Results: Bridging the Gap
The implementation of deliberate friction through our PubSub system and decision framework provided several key benefits:
- Improved Data Quality: Events were properly configured and validated before reaching analytics
- Clear Ownership: Each step in the process had defined responsibilities
- Better Feature Measurement: PMs gained reliable data for measuring feature performance
- Reduced Technical Debt: Centralized approach reduced the proliferation of ad-hoc tracking solutions
Perhaps most importantly, it created a shared understanding between product, engineering, and data teams. The friction points became opportunities for cross-functional alignment rather than bottlenecks.
Lessons Learned
Through this journey, several key insights emerged:
- Not All Friction is Bad: Carefully designed checkpoints improve data quality while maintaining efficiency
- Data Engineers as Bridges: Position between backend and analytics requires advocating for both technical feasibility and analytical needs
- Decision Frameworks Matter: Clear guidelines reduce confusion and improve consistency
- Ownership Must Be Explicit: Without defined responsibilities, data quality suffers
The evolution of data engineering requires us to reconsider our aversion to friction.
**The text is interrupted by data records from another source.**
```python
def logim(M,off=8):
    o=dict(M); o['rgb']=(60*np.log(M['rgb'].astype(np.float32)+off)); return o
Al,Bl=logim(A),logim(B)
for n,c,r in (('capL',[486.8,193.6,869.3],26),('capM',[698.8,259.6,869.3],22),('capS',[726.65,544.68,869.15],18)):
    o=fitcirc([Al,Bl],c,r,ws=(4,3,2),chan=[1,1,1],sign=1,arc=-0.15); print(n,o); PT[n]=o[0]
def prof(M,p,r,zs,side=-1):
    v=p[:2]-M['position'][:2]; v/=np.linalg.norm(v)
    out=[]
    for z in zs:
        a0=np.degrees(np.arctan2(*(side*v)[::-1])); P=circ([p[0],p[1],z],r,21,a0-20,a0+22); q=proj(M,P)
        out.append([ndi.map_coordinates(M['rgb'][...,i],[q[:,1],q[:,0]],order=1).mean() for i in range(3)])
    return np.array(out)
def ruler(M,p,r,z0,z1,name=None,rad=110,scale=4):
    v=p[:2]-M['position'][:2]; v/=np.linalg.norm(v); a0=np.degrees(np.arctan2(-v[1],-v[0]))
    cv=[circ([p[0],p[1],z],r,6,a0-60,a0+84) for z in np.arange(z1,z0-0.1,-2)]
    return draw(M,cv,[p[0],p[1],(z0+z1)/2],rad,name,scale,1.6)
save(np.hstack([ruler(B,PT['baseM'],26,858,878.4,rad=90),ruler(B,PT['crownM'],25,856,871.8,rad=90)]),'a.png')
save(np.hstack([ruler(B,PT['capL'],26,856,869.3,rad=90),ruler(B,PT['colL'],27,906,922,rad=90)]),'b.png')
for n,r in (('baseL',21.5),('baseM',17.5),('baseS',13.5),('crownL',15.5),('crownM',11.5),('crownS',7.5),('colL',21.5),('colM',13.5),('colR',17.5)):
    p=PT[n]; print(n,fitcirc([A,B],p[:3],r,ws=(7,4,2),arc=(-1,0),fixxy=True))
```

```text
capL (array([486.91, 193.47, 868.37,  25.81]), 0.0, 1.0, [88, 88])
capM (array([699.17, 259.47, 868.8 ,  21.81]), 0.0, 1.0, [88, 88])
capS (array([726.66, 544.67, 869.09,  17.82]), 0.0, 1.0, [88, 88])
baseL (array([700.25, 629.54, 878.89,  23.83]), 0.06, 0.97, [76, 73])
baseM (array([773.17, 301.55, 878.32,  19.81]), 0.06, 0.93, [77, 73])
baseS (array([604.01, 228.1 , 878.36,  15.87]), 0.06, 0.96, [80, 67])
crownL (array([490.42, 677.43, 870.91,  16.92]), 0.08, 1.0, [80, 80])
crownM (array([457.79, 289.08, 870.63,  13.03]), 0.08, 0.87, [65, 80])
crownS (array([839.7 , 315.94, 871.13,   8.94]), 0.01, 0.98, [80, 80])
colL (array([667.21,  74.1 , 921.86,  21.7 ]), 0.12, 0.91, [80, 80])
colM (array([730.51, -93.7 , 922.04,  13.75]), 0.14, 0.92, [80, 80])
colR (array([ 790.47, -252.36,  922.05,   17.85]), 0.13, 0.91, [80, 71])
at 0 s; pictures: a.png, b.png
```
As we bridge the gap between technical implementation and business value, some deliberate friction ensures that data serves its ultimate purpose: informing better decisions.
Conclusion
As data engineering evolves, practitioners should consider where friction adds value rather than assuming it should always be eliminated. By creating structured processes for data production—not just consumption—we can significantly improve the quality and usefulness of our analytics.
The counter-intuitive approach of adding friction paid dividends in our organization. It forced important conversations, improved cross-functional understanding, and ultimately delivered more reliable insights for decision-makers.
In your organization, consider where a lack of friction might be causing data quality issues, and don't be afraid to implement deliberate checkpoints that ensure your data can be trusted to drive business outcomes.